I will take the frenetic panic of working through the massive consumer glut that is the holiday season, and yes I too have a couple of wish lists out there; I will take the increasing tempo of schoolwork for the boychild, I will take the slow creep of the scale that necessitates increased workouts, I will take the eternal guilt I get at this season for not being able to do more, to provide more, to be more.

It’s just another week until I get my kitchen back.

Cliché

Clichés, as a rule, bother me. This has to do with my innate dislike for anything that must “be accepted”. The absolute BEST way to get me to not read a book, not see a movie, not do something, is to tell me I MUST read XYZ book, I MUST see XYZ movie, I MUST do whatever. It just won’t happen. If I’m in “polite” mode I will dither, if you are family I *may* humor you, but otherwise it’s just not going to happen. This explains why I still haven’t seen the “Breakfast Club”, why it took some serious cajoling to read Lean In (yes, yes, blog post coming about it eventually), and why, at 40, I don’t know if I own a hairdryer because I simply refuse to use one.

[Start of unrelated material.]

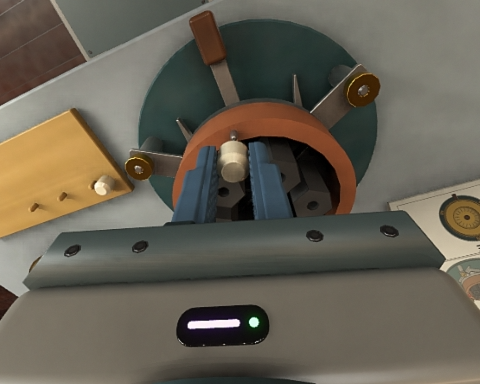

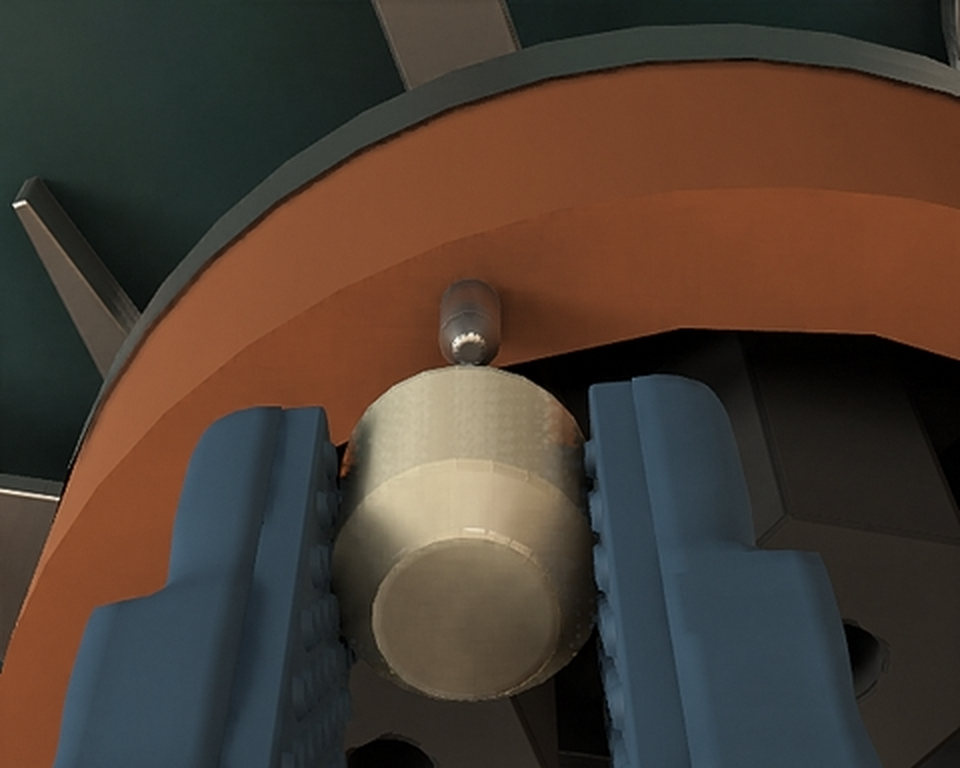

Clichés are the verbal “you must”. It suggests that there is something out there you must do, or must allow, because it just *is*. The absolute worst one, in my opinion, is “Everything Happens For A Reason”.

Please. Just… don’t.

Things happen because they happen. There is little reason in someone going in to a school and shooting children, there is little reason in the antics of Congress (these days), there is little reason in Wall Street (as evidenced by a DOW nearing 16k whilst we have the hurdles we have. There need not be, and frequently there is not, a reason.

Saying “Everything happens for a reason” is a way of accepting a lack of control; it means “I can’t see a good reason for this to happen in a logical world so I will abuse this platitude and hope this changes the subject and/or gets the person who is trembling with doubt, pain, or hurt to stop it long enough for me to be comfortable”. Looking for “reason” where no good one is, is insanity. Or optimism.

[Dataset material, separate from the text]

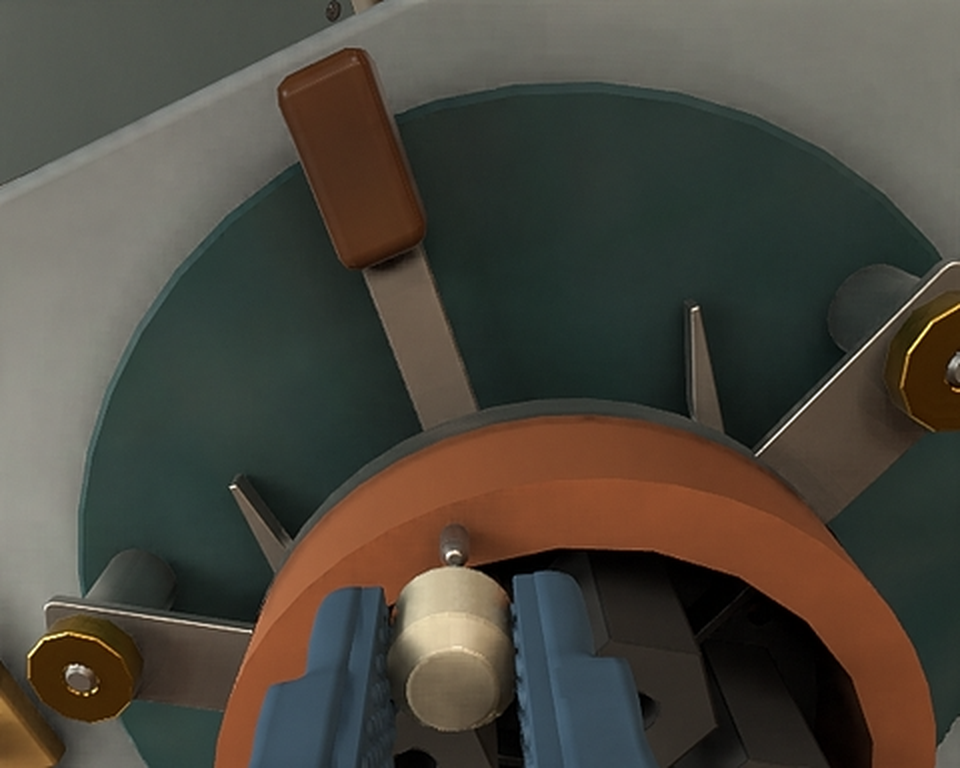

I’m more of a fan of “It is what it is.” “Que sera, sera”, however sung by Doris Day, is accurate. Things happen: this much is true. Entropy increases. Time marches. But the notion that there is some underlying reason causing a typhoon to kill off five thousand people, or a tsunami and earthquake to hit the site of a nuclear reactor, is asinine.

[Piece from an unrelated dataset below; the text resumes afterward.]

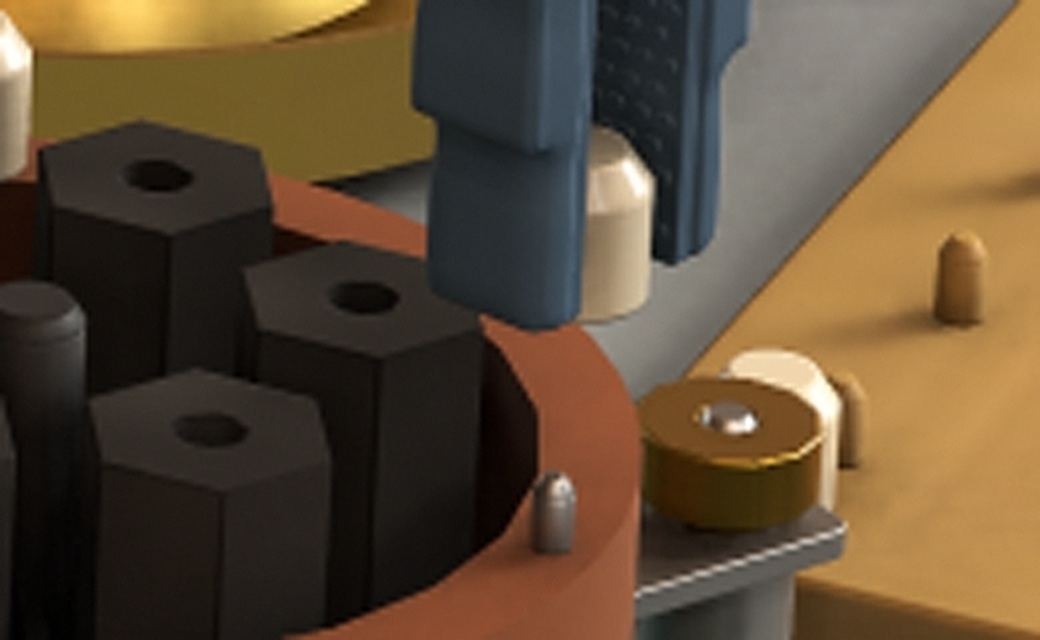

OK: Point and counterpoint. Correlation and causality. That is to say, YES, ultimately there is a cause to every effect.  A ginormous typhoon hit the Philippines because global warming has warmed the atmosphere and waterways in that area to a devastating effect and the bomb that would go off there went off with a bigger bang; people tend to build nuclear reactors near waterways in order to easily flood the site to cool it down. But when people say “Things happen for a reason” they do NOT mean, “things happen because a series of events led to them”, they mean, “there is some good reason for this to have happened” and “good reason” usually infers somehow, somewhere, there is benefit.

You will notice that very rarely does anyone say “Things happen for a reason” where something happens that is obviously beneficial. “Things happen for a reason” is not applied to the lottery win, or the quick reflexes that get you OUT of a car accident, or the “A” you got on your Chemistry final. No, then you take the credit: you studied, you had quick reflexes, YOU picked the lucky number. So if it’s good, you controlled it with your abilities and your skills; if it’s bad there must be some better reason for you to have fallen on misfortune.

I have been in plenty of good circumstance that was of my own doing, and nearly as much malfeasance that was as well. I do not attribute this to “fortune”, I attribute this to the way things are. It is what it is.

But it may not have happened for a “reason”.